Q. 「無制限」なら本当に使い放題ですか? A. 多くは使い放題ですが、一部の回線では短時間に大量のデータを使うと一時的に速度が制限されることがあります。契約前に「速度制限の条件」を確認しておきましょう。
Q. スマホのギガだけで一人暮らしは乗り切れますか? A. 動画をあまり見ない人なら可能ですが、家で動画やビデオ会議をする人だと足りなくなりがちです。家にWi-Fiを引いて、スマホは小さめのギガにすると通信費を抑えられます。
Q. 容量が足りなくなったらどうなりますか? A. 多くのプランでは、その月の残りは速度が大きく制限されます。動画が止まる、ページの表示が遅くなるなど不便になりますが、翌月になればまた元の速度に戻ります。
まとめ:迷ったら無制限、こだわるなら使用量で選ぶ
一人暮らしのネットに必要なギガは、使い方しだいで大きく変わります。SNSと調べもの中心なら20〜30GBで足り、動画をそこそこ見るなら100GB前後、毎日高画質で動画を見たり在宅ワークをするなら無制限タイプが安心です。

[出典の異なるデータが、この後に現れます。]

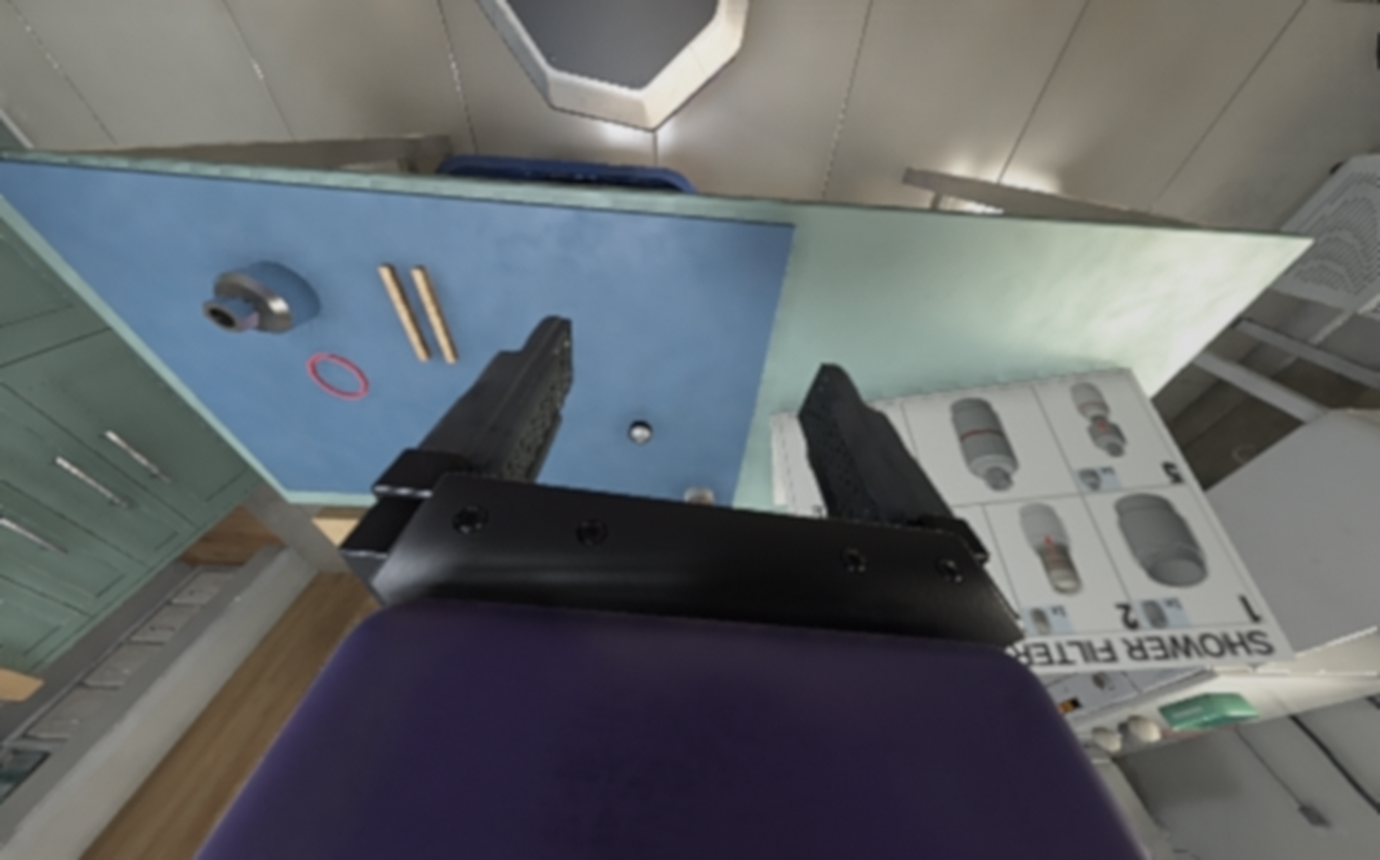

自分の使用量がまだ読めないなら、速度制限を気にせず使える無制限タイプを選んでおくのが、いちばん失敗の少ない選び方です。慣れてきて「思ったより使わないな」と感じたら、次の更新で容量を見直せば大丈夫。まずは月末にギガを気にしてヒヤヒヤしない環境を整えることを優先しましょう。
なお、各社のプラン内容や容量は時期によって変わります。この記事は2026年6月時点の一般的な目安なので、契約前に必ず公式サイトで最新のプランを確認してくださいね。